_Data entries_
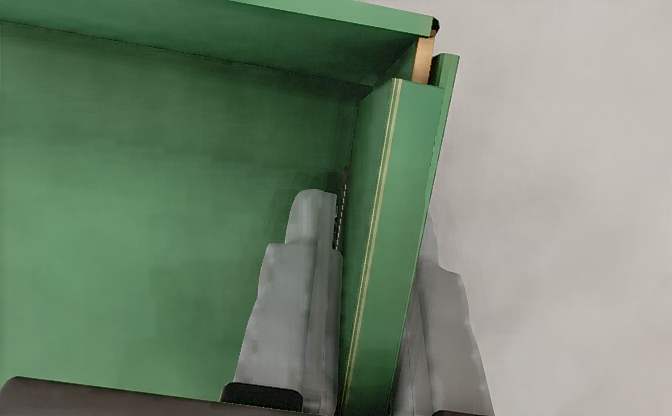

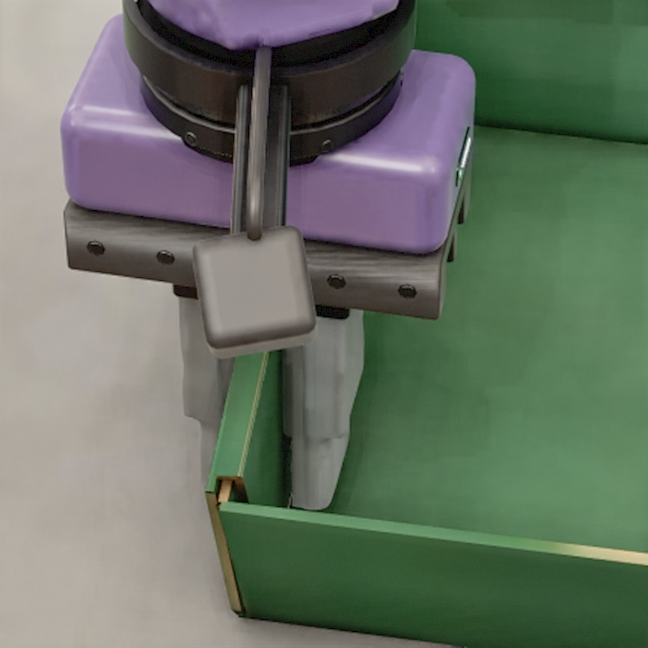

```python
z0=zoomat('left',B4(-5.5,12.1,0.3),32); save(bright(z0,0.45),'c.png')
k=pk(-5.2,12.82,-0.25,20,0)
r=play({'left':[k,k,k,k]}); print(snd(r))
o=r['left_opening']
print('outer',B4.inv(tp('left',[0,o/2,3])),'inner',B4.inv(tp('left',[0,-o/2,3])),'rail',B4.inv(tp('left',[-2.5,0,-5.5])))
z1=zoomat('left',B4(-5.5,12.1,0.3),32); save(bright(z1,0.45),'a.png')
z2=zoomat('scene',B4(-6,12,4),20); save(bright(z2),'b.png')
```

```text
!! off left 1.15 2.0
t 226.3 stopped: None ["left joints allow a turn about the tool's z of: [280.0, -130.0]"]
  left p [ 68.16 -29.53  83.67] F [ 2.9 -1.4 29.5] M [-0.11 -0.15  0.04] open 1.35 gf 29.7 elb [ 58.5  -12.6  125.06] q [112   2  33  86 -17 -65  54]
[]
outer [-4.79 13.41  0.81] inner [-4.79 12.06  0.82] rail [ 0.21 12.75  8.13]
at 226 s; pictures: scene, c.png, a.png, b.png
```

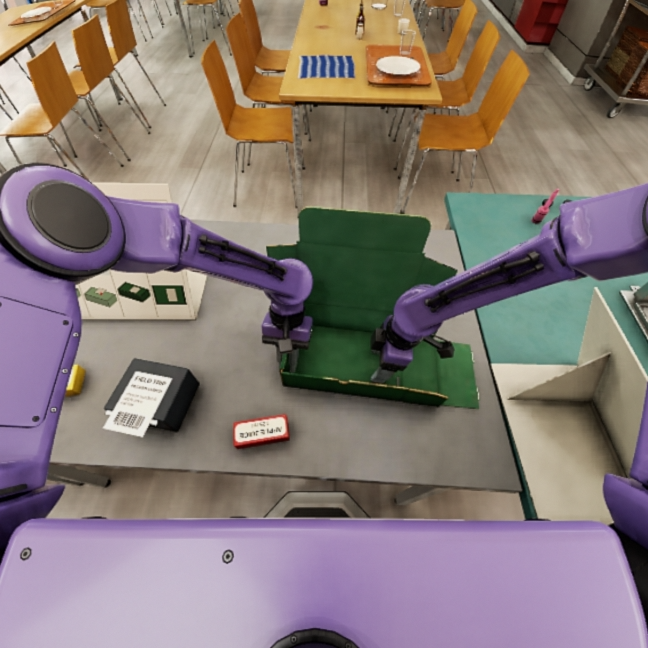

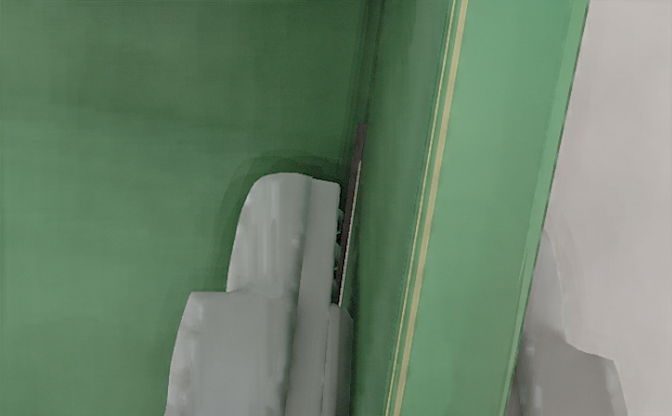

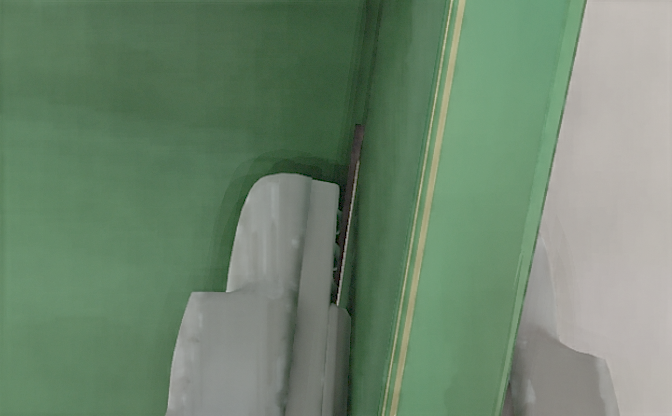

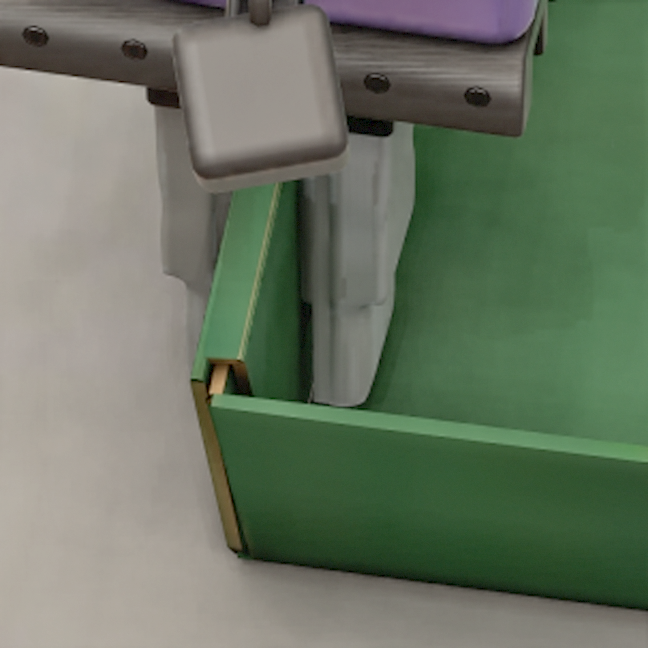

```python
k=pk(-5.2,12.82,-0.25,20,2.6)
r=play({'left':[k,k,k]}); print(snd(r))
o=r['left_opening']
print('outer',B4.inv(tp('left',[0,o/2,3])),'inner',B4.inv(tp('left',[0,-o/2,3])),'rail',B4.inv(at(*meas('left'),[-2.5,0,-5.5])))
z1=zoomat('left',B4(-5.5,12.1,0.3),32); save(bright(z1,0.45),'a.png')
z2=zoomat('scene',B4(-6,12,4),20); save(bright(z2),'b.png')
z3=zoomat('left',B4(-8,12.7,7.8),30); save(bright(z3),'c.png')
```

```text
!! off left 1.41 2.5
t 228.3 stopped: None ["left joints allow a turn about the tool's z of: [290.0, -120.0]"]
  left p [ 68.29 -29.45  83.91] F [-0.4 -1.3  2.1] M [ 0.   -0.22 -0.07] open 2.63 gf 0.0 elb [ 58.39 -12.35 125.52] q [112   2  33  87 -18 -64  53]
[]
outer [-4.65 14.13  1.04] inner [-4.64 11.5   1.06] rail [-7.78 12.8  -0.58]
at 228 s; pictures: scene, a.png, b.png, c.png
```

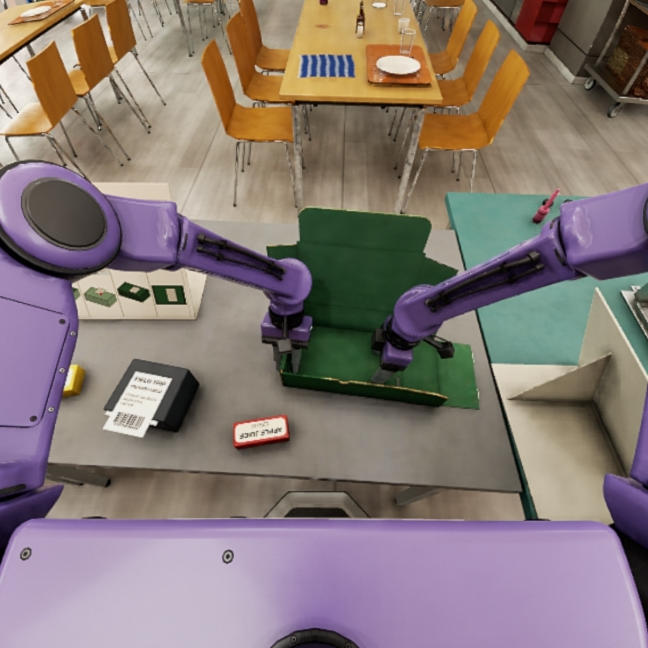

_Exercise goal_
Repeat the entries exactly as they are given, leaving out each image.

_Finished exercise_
```python
z0=zoomat('left',B4(-5.5,12.1,0.3),32); save(bright(z0,0.45),'c.png')
k=pk(-5.2,12.82,-0.25,20,0)
r=play({'left':[k,k,k,k]}); print(snd(r))
o=r['left_opening']
print('outer',B4.inv(tp('left',[0,o/2,3])),'inner',B4.inv(tp('left',[0,-o/2,3])),'rail',B4.inv(tp('left',[-2.5,0,-5.5])))
z1=zoomat('left',B4(-5.5,12.1,0.3),32); save(bright(z1,0.45),'a.png')
z2=zoomat('scene',B4(-6,12,4),20); save(bright(z2),'b.png')
```

```text
!! off left 1.15 2.0
t 226.3 stopped: None ["left joints allow a turn about the tool's z of: [280.0, -130.0]"]
  left p [ 68.16 -29.53  83.67] F [ 2.9 -1.4 29.5] M [-0.11 -0.15  0.04] open 1.35 gf 29.7 elb [ 58.5  -12.6  125.06] q [112   2  33  86 -17 -65  54]
[]
outer [-4.79 13.41  0.81] inner [-4.79 12.06  0.82] rail [ 0.21 12.75  8.13]
at 226 s; pictures: scene, c.png, a.png, b.png
```





```python
k=pk(-5.2,12.82,-0.25,20,2.6)
r=play({'left':[k,k,k]}); print(snd(r))
o=r['left_opening']
print('outer',B4.inv(tp('left',[0,o/2,3])),'inner',B4.inv(tp('left',[0,-o/2,3])),'rail',B4.inv(at(*meas('left'),[-2.5,0,-5.5])))
z1=zoomat('left',B4(-5.5,12.1,0.3),32); save(bright(z1,0.45),'a.png')
z2=zoomat('scene',B4(-6,12,4),20); save(bright(z2),'b.png')
z3=zoomat('left',B4(-8,12.7,7.8),30); save(bright(z3),'c.png')
```

```text
!! off left 1.41 2.5
t 228.3 stopped: None ["left joints allow a turn about the tool's z of: [290.0, -120.0]"]
  left p [ 68.29 -29.45  83.91] F [-0.4 -1.3  2.1] M [ 0.   -0.22 -0.07] open 2.63 gf 0.0 elb [ 58.39 -12.35 125.52] q [112   2  33  87 -18 -64  53]
[]
outer [-4.65 14.13  1.04] inner [-4.64 11.5   1.06] rail [-7.78 12.8  -0.58]
at 228 s; pictures: scene, a.png, b.png, c.png
```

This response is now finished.